As Facebook focuses on Messenger, expect video calls, games and other new features


As Facebook focuses on Messenger, expect video calls, games and other new features

Facebook has spent the last few months developing its Messenger app into a more feature-rich service to rival WhatsApp and others, and it’s sure to have more plans to branch into new areas and provide a better user experience.

We’ve long said that the social network needs to up its messaging game, since the genre is exploding in Asia and has the potential to become a huge segment in North America and Europe. While Facebook owns the Web’s social experience, apps like Line, WeChat, WhatsApp and others are becoming the center of the smartphone experience for many.

Facebook was linked with a deal to buy WhatsApp back in December but, as we said back then, that move didn’t quite make sense. WhatsApp is still hugely popular but it appears to be in decline in key emerging markets, while Facebook’s own Messenger client has the potential to rival it if it is furnished with improvements. Now, it seems Facebook is exploring the latter idea.

Lately, Facebook has added a string of new features that include free VoIP calling, which is rolling out worldwide, and voice and video recording. While these features are not earth-shattering for those familiar with other apps, they show that the company is keen to sharpen its mobile messaging chops and adopt what is working for others in the market.

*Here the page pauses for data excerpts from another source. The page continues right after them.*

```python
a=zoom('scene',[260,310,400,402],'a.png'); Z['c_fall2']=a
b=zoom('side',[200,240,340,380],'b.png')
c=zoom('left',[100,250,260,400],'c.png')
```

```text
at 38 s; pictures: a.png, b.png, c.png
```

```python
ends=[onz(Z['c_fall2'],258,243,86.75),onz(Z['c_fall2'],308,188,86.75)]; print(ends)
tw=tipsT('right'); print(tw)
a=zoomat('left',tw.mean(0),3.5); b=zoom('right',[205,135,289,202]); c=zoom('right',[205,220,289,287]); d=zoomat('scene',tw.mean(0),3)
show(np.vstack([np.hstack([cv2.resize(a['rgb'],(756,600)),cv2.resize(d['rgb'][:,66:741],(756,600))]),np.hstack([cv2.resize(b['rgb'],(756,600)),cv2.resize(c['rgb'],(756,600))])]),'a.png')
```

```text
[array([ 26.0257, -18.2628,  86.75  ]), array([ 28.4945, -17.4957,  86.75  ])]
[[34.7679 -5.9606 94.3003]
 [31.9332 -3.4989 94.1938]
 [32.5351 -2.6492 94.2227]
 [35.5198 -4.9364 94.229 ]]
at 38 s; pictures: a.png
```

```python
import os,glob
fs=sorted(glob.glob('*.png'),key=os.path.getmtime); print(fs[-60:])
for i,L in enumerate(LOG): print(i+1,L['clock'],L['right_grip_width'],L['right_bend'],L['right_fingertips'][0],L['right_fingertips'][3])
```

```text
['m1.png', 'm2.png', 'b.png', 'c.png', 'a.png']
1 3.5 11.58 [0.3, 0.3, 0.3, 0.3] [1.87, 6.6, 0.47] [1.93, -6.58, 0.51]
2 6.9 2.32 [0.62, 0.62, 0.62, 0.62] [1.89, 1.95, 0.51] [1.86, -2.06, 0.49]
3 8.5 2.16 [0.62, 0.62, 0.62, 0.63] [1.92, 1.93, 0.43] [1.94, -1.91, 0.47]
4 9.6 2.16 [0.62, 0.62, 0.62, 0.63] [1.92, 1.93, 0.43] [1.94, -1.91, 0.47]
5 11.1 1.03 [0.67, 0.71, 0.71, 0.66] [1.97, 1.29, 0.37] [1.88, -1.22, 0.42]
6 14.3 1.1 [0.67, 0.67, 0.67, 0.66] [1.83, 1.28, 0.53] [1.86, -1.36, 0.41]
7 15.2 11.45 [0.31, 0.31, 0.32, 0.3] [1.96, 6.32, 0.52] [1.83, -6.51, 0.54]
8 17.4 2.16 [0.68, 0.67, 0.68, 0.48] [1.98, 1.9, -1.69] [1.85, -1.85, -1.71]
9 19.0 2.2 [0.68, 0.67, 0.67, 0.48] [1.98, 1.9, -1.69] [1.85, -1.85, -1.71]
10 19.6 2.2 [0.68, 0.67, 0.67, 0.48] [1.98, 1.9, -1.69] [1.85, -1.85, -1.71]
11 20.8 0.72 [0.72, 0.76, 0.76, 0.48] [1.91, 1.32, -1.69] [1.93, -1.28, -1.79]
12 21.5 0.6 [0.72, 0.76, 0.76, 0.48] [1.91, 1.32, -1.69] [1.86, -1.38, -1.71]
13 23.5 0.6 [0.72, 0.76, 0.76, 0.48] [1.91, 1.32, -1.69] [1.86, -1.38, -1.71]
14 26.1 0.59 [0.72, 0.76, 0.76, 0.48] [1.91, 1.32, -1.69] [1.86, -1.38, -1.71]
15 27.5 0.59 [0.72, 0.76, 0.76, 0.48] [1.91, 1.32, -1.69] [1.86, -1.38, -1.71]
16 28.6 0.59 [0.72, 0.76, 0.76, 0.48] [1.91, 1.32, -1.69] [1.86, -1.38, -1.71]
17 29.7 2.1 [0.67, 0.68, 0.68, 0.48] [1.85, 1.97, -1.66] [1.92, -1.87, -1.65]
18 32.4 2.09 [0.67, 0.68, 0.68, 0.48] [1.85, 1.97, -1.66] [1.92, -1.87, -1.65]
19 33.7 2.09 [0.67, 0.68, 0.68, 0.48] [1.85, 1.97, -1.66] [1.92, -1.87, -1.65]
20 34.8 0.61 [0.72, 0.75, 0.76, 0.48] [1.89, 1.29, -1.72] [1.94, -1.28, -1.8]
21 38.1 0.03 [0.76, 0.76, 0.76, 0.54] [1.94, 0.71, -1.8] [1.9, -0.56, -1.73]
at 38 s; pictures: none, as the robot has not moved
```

With that in mind, here’s a look at what Facebook might introduce to Messenger next. We’re taking a cue from Asia, where mobile messaging has exploded over the past year and a half and become big business — China’s WeChat has 300 million users, Japan’s Line has 100 million and Korea’s Kakao Talk is close to the century mark.

Video calling

With VoIP calling already rolled out in Canada and the US and coming to more markets soon, Skype-like video calls would be a logical next step. Already the feature is common to most messaging apps, especially those in Asia, and adding the option to video chat with friends would likely give the app new appeal. FaceTime has proven popular for allowing easy video calls, but Facebook Messenger video would be truly cross-platform given that almost all smartphone owners use the social network.

Even BlackBerry’s BBM service — which stubbornly stayed text-only until late last year — has embraced video calling. We expect Facebook to follow suit with Messenger soon. Any such move will put pressure on Skype, which is yet to find the recipe of success to translate its popularity on PCs over to mobile.

In-chat multimedia

Kik recently launched a new feature to allow its 30 million registered users to easily share content from YouTube and other places across the Web in conversations, and ‘easy sharing’ is also common among Asia’s top players. Indeed, WeChat and others have gone so far as to allow publishers and brands to create channels to push information, including multimedia and links, to users that opt in to receive it.

kik cards

While this relates directly to many of their business models — companies pay to run brand campaigns using channels — such a move could allow Facebook to push content from Timelines, News Feeds or even Graph Search into chats. That could create further engagement and also generate higher–quality traffic (links sent from within chats have a higher level of trust than those that appears on the ‘open’ Web) through to Facebook.

Stickers

Stickers are funky cartoons that are particularly popular in Asia for adding character and conveying emotion in conversations. Users typically pay a dollar or two for a set of upwards of 10 stickers.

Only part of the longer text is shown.